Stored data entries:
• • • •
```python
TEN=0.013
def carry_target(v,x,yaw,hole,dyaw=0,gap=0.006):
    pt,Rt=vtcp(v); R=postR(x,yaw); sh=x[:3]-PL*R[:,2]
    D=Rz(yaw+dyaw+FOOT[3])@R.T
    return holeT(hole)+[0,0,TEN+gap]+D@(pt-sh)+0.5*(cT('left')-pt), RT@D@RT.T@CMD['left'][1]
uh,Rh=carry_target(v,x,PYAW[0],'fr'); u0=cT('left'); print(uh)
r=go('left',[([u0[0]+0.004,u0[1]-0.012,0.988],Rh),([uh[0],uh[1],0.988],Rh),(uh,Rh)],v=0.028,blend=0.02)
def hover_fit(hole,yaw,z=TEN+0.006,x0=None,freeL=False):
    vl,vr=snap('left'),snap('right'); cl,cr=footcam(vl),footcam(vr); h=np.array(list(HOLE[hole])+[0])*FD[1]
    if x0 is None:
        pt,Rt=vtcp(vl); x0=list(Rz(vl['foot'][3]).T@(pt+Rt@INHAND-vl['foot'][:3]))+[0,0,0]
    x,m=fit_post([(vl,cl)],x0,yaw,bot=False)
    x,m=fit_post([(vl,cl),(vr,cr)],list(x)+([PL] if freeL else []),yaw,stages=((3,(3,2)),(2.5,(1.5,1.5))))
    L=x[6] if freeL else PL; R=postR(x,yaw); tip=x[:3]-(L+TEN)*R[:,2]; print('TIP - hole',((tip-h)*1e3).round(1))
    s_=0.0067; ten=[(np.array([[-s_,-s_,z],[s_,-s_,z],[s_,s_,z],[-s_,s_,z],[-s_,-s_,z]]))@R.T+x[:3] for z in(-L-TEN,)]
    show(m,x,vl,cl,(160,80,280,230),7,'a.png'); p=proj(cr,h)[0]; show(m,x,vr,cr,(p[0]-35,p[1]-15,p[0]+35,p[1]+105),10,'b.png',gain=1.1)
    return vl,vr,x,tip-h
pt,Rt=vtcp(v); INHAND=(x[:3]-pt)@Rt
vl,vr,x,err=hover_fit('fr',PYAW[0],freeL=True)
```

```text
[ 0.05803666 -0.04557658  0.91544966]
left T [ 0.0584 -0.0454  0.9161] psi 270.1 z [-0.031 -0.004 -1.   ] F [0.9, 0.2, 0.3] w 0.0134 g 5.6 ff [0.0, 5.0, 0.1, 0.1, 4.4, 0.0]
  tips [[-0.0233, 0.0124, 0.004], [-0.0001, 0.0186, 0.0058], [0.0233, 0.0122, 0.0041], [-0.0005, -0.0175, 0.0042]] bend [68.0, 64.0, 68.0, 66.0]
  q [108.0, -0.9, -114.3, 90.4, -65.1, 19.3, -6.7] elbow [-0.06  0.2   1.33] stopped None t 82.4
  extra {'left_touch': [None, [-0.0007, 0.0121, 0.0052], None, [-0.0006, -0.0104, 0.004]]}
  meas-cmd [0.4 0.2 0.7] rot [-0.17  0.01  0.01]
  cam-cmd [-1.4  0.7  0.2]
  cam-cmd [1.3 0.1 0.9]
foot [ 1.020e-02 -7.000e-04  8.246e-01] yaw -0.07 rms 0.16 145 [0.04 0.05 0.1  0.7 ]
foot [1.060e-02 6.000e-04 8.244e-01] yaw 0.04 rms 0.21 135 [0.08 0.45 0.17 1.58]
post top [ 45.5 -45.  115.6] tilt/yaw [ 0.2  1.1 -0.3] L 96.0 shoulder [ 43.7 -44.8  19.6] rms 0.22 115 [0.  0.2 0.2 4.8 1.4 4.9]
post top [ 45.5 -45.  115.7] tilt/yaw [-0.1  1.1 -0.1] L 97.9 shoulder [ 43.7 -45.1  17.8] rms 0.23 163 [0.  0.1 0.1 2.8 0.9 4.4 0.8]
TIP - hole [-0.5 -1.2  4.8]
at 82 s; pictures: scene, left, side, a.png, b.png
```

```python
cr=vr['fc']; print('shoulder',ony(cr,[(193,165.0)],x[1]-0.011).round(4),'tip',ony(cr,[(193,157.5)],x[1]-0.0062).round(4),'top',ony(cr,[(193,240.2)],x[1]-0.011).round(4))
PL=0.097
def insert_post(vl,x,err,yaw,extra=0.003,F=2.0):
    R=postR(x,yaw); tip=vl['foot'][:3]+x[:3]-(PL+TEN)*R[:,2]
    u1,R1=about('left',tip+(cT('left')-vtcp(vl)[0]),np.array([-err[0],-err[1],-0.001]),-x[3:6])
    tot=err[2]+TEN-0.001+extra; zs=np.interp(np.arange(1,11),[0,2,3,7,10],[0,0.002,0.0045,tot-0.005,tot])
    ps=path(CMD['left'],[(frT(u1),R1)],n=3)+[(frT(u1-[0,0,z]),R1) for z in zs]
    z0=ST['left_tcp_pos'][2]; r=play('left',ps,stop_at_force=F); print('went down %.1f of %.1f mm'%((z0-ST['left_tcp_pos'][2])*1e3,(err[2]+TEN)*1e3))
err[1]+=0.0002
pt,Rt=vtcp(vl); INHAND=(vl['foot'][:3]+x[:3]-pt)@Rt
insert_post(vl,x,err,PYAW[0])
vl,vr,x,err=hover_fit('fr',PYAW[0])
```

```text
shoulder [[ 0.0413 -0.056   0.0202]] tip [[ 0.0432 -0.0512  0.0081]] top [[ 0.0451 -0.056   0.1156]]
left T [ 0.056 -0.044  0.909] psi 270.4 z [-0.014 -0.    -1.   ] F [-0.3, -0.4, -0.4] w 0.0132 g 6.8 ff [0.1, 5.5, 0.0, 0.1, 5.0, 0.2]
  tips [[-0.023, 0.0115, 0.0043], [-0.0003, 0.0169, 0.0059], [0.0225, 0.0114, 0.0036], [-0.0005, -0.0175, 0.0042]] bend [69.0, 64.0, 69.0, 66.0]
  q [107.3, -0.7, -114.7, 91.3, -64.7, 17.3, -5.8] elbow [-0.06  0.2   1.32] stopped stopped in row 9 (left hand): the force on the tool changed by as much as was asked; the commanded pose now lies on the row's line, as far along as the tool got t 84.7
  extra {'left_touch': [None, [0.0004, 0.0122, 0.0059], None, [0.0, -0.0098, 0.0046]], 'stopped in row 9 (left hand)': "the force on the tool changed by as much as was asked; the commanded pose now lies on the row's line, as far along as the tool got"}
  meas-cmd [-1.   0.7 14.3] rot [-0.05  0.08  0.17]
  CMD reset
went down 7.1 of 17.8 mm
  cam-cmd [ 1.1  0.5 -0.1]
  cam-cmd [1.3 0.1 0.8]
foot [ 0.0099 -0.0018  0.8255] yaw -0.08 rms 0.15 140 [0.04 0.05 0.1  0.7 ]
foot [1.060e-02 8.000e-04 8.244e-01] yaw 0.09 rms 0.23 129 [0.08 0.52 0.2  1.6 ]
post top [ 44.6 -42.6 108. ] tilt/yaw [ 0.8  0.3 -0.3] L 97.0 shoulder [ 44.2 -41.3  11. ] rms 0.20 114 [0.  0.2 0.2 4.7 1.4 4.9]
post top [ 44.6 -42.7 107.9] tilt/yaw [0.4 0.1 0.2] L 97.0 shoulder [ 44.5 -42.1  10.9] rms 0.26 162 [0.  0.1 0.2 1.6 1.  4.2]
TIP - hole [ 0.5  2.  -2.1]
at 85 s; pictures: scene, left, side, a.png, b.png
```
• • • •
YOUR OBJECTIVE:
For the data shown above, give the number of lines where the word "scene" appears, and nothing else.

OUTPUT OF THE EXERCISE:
2